You're right of course, it would completely minimise my risk if I stayed away from DP entirely for the duration of the pandemic (not just lockdown - the risk remains once lockdown is lifted). We made the decision not to do that, but to combine our lives in the same way that other couples have, given that we have lived together for over a year now in this way so our lives were already combined.

So you're right, it's certainly not 'better' to do this - obviously it's better from a risk management view to separate. But the same would be true for families of other keyworkers who happened to own a second home. Some I know have indeed done this, taken their entire family away from their keyworker husbands or wives for the duration where that keyworker is very exposed or where the family are vulnerable. This isn't the case for DP and I - he's not very exposed, but he does have to to go work, and I'm not vulnerable. So we decided to continue as one household.

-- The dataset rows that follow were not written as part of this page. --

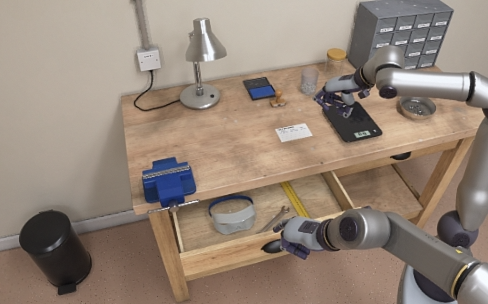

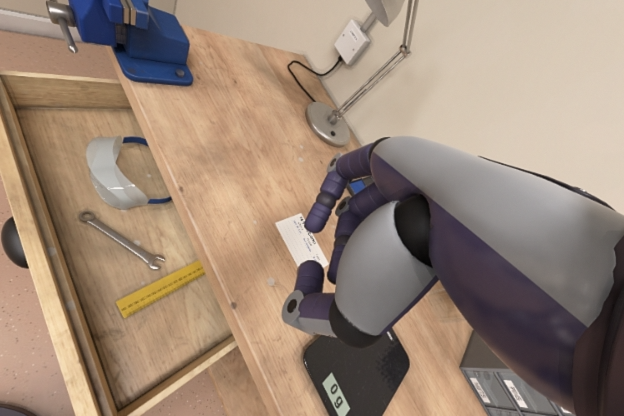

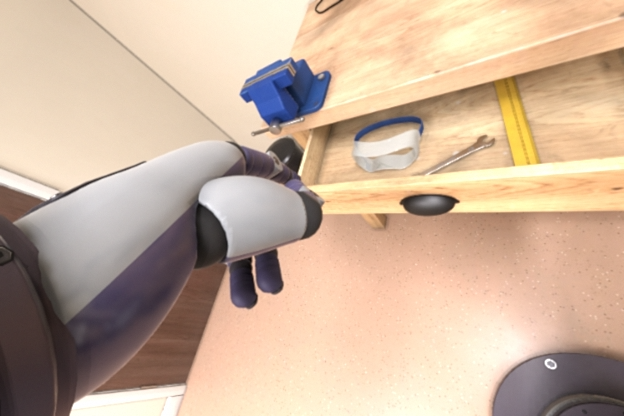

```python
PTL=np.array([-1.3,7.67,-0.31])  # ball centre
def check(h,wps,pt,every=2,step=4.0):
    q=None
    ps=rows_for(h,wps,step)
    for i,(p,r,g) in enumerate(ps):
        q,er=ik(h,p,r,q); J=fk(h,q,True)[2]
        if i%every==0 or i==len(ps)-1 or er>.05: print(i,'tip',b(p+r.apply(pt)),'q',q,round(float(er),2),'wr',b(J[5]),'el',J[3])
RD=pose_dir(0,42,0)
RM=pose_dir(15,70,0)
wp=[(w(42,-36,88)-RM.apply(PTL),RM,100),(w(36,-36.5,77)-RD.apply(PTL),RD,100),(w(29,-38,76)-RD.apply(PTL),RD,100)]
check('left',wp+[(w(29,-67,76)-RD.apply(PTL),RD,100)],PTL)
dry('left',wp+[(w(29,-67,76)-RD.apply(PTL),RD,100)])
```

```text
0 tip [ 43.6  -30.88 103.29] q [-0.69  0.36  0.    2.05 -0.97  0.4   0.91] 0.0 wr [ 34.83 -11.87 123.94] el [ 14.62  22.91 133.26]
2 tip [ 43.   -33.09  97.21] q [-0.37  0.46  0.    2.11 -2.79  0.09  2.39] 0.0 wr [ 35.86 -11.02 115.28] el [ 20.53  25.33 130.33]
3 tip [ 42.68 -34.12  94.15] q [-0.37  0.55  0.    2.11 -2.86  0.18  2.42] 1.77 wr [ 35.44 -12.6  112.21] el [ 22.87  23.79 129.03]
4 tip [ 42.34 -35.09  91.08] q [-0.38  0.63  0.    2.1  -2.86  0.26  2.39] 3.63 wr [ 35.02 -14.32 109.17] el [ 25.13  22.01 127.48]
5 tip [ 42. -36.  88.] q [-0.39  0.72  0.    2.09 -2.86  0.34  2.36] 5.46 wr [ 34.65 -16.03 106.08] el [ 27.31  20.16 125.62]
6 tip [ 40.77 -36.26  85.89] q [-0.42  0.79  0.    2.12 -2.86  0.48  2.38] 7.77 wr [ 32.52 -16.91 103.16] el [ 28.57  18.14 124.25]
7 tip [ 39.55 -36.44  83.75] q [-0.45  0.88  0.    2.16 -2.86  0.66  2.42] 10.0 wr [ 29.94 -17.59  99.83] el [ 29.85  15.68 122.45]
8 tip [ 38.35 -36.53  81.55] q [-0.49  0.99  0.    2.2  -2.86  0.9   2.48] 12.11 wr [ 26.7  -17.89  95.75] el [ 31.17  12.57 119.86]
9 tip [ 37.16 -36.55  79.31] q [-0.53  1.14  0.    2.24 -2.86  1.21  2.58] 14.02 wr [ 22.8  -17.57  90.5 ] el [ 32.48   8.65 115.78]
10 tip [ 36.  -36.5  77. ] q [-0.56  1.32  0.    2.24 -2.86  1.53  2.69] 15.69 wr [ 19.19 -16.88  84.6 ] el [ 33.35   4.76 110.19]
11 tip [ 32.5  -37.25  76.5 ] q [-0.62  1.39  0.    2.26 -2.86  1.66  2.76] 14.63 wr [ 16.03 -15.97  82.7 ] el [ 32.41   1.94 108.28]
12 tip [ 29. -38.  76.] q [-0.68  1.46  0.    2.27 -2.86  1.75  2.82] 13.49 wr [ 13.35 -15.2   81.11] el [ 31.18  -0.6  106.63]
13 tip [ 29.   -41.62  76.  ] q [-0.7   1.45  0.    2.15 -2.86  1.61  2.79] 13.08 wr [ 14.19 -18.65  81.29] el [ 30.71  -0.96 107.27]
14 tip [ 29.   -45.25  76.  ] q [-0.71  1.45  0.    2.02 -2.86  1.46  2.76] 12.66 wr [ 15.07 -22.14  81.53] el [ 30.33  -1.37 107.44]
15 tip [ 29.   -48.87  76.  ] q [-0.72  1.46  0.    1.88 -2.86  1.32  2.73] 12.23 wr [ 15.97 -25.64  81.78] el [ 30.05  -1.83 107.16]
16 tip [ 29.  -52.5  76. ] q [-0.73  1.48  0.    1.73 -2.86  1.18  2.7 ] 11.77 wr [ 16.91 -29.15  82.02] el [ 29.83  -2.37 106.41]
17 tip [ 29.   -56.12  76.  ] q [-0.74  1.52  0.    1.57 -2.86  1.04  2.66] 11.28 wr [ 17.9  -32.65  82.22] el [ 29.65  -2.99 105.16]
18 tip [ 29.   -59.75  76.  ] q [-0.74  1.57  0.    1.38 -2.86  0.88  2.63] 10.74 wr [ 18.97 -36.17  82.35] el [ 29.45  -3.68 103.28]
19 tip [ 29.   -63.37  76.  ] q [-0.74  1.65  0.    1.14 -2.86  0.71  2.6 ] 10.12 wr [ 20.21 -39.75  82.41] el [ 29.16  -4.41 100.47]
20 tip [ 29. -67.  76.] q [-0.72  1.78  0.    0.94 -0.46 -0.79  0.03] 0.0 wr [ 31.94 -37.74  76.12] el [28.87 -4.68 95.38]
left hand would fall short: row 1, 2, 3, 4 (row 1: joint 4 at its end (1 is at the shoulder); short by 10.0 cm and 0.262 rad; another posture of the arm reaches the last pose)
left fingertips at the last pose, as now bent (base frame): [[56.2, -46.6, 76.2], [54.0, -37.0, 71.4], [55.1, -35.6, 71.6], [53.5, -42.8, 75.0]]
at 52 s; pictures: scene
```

So yes, there is a risk to me in living with DP. But I don't think we are increasing that risk in any way by us staying in one house for one week as a buffer after DP returns from work, and another house while DP isn't at work.

OP posts:
ImaPinkToothbrush · 13/04/2020 13:50

You are the exact reason the police have to have powers to control the population.

We're not breaking the law. We are sticking to it entirely. No unnecessary journeys (in fact I'm minimizing our journeys further), no mixing of households (people).

OP posts:
NotEverythingIsBlackandwhite · 13/04/2020 13:57

NotEverythingIsBlackandWhite:
Btw, are you really moving between two empty homes per your title? Sounds a bit odd to me.

Yes we are - why is that odd? Neither of us have children
We obviously have different ideas of what the term "empty house" means. The term usually refers to a house which is devoid of furniture/vacant/unoccupied.
I have never heard the term used before in reference to not having children.

ImaPinkToothbrush · 13/04/2020 13:59

We obviously have different ideas of what the term "empty house" means. The term usually refers to a house which is devoid of furniture/vacant/unoccupied.
I have never heard the term used before in reference to not having children

Ah ok yeah I mean empty of people! I have furniture! But there's no one else using the houses other than us.

OP posts:
DrFoxtrot · 13/04/2020 14:09

You have made the decision to continue living with DP as one household so I think what you are doing is within guidance.

I wouldn't bother asking anyone again as you have assessed the risk to yourself and wider family, and others will always have their own views.

StealthMama · 13/04/2020 15:27

I'm going to his house today which is technically the first non-essential journey I will have made.

Then later... We're not breaking the law. We are sticking to it entirely. No unnecessary journeys (in fact I'm minimizing our journeys further), no mixing of households (people).

But you are though aren't you. You can be fined for non essential journeys thus breaking the law. My point earlier stands - you don't believe the rules apply to you and want a tonne of people to justify your actions which you know are wrong or you wouldn't have come here asking.

I'm equally surprised your dp isn't protecting you either, given most of the risk comes from him.

You are both being very irresponsible and causing the exact set of risks the government is trying avoid.

Viviennemary · 13/04/2020 16:05

You are simply not following the guidelines. Moving between two houses. Not allowed.

FOJN · 13/04/2020 17:13

Updated Government Guidance

Decide what you think is a risk and then do exactly as you please.

As many have already pointed out, your partner is your biggest risk of exposure. You are not self isolating whatever you may think.